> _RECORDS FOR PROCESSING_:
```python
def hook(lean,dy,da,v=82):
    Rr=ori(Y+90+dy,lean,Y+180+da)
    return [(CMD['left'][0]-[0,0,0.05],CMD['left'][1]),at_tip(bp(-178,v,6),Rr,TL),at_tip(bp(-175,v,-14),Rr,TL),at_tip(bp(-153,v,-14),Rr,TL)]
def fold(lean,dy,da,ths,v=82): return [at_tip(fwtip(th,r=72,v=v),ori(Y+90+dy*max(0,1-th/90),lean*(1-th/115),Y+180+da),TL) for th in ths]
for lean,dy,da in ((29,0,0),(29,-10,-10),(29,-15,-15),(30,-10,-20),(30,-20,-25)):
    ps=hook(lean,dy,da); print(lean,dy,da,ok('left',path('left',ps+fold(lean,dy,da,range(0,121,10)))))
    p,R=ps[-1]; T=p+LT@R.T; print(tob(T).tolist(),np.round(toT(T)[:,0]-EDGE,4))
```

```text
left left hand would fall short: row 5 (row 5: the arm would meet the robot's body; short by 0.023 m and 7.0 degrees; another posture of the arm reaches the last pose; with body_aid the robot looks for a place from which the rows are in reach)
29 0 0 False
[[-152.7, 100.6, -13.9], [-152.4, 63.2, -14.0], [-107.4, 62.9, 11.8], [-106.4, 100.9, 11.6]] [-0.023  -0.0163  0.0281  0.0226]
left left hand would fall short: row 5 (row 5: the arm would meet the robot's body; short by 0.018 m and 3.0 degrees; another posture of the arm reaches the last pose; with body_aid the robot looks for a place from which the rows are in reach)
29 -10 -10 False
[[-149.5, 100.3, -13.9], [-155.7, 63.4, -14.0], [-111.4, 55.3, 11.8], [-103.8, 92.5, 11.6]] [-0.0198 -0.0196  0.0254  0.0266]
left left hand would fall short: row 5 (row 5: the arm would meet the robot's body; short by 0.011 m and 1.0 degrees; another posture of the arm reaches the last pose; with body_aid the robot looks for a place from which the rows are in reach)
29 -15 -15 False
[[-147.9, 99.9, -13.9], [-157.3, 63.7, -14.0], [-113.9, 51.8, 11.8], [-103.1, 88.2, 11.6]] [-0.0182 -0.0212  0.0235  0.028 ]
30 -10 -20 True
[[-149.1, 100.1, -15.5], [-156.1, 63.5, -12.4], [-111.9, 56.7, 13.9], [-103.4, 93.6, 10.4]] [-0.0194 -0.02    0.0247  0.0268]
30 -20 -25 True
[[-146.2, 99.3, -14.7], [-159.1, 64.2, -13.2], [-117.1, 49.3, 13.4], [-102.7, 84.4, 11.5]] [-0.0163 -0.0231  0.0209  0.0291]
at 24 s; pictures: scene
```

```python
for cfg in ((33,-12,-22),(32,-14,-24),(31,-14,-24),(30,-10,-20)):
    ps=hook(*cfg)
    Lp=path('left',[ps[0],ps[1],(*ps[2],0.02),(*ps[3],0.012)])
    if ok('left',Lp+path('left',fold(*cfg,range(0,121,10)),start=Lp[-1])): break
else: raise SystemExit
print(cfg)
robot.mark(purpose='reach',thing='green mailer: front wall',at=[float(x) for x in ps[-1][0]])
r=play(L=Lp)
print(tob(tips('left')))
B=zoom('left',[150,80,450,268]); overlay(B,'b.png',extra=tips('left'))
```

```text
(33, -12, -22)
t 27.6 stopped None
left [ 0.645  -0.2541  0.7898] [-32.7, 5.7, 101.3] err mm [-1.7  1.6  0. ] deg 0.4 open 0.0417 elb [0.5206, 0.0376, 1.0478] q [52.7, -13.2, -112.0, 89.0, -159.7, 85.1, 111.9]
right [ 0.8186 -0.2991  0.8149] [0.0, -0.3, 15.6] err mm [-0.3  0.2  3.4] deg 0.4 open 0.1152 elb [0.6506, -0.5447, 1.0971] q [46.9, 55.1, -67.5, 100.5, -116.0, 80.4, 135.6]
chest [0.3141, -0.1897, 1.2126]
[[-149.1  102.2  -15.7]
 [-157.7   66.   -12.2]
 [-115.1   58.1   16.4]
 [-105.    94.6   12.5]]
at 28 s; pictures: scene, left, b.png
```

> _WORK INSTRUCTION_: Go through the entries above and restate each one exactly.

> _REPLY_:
```python
def hook(lean,dy,da,v=82):
    Rr=ori(Y+90+dy,lean,Y+180+da)
    return [(CMD['left'][0]-[0,0,0.05],CMD['left'][1]),at_tip(bp(-178,v,6),Rr,TL),at_tip(bp(-175,v,-14),Rr,TL),at_tip(bp(-153,v,-14),Rr,TL)]
def fold(lean,dy,da,ths,v=82): return [at_tip(fwtip(th,r=72,v=v),ori(Y+90+dy*max(0,1-th/90),lean*(1-th/115),Y+180+da),TL) for th in ths]
for lean,dy,da in ((29,0,0),(29,-10,-10),(29,-15,-15),(30,-10,-20),(30,-20,-25)):
    ps=hook(lean,dy,da); print(lean,dy,da,ok('left',path('left',ps+fold(lean,dy,da,range(0,121,10)))))
    p,R=ps[-1]; T=p+LT@R.T; print(tob(T).tolist(),np.round(toT(T)[:,0]-EDGE,4))
```

```text
left left hand would fall short: row 5 (row 5: the arm would meet the robot's body; short by 0.023 m and 7.0 degrees; another posture of the arm reaches the last pose; with body_aid the robot looks for a place from which the rows are in reach)
29 0 0 False
[[-152.7, 100.6, -13.9], [-152.4, 63.2, -14.0], [-107.4, 62.9, 11.8], [-106.4, 100.9, 11.6]] [-0.023  -0.0163  0.0281  0.0226]
left left hand would fall short: row 5 (row 5: the arm would meet the robot's body; short by 0.018 m and 3.0 degrees; another posture of the arm reaches the last pose; with body_aid the robot looks for a place from which the rows are in reach)
29 -10 -10 False
[[-149.5, 100.3, -13.9], [-155.7, 63.4, -14.0], [-111.4, 55.3, 11.8], [-103.8, 92.5, 11.6]] [-0.0198 -0.0196  0.0254  0.0266]
left left hand would fall short: row 5 (row 5: the arm would meet the robot's body; short by 0.011 m and 1.0 degrees; another posture of the arm reaches the last pose; with body_aid the robot looks for a place from which the rows are in reach)
29 -15 -15 False
[[-147.9, 99.9, -13.9], [-157.3, 63.7, -14.0], [-113.9, 51.8, 11.8], [-103.1, 88.2, 11.6]] [-0.0182 -0.0212  0.0235  0.028 ]
30 -10 -20 True
[[-149.1, 100.1, -15.5], [-156.1, 63.5, -12.4], [-111.9, 56.7, 13.9], [-103.4, 93.6, 10.4]] [-0.0194 -0.02    0.0247  0.0268]
30 -20 -25 True
[[-146.2, 99.3, -14.7], [-159.1, 64.2, -13.2], [-117.1, 49.3, 13.4], [-102.7, 84.4, 11.5]] [-0.0163 -0.0231  0.0209  0.0291]
at 24 s; pictures: scene
```

```python
for cfg in ((33,-12,-22),(32,-14,-24),(31,-14,-24),(30,-10,-20)):
    ps=hook(*cfg)
    Lp=path('left',[ps[0],ps[1],(*ps[2],0.02),(*ps[3],0.012)])
    if ok('left',Lp+path('left',fold(*cfg,range(0,121,10)),start=Lp[-1])): break
else: raise SystemExit
print(cfg)
robot.mark(purpose='reach',thing='green mailer: front wall',at=[float(x) for x in ps[-1][0]])
r=play(L=Lp)
print(tob(tips('left')))
B=zoom('left',[150,80,450,268]); overlay(B,'b.png',extra=tips('left'))
```

```text
(33, -12, -22)
t 27.6 stopped None
left [ 0.645  -0.2541  0.7898] [-32.7, 5.7, 101.3] err mm [-1.7  1.6  0. ] deg 0.4 open 0.0417 elb [0.5206, 0.0376, 1.0478] q [52.7, -13.2, -112.0, 89.0, -159.7, 85.1, 111.9]
right [ 0.8186 -0.2991  0.8149] [0.0, -0.3, 15.6] err mm [-0.3  0.2  3.4] deg 0.4 open 0.1152 elb [0.6506, -0.5447, 1.0971] q [46.9, 55.1, -67.5, 100.5, -116.0, 80.4, 135.6]
chest [0.3141, -0.1897, 1.2126]
[[-149.1  102.2  -15.7]
 [-157.7   66.   -12.2]
 [-115.1   58.1   16.4]
 [-105.    94.6   12.5]]
at 28 s; pictures: scene, left, b.png
```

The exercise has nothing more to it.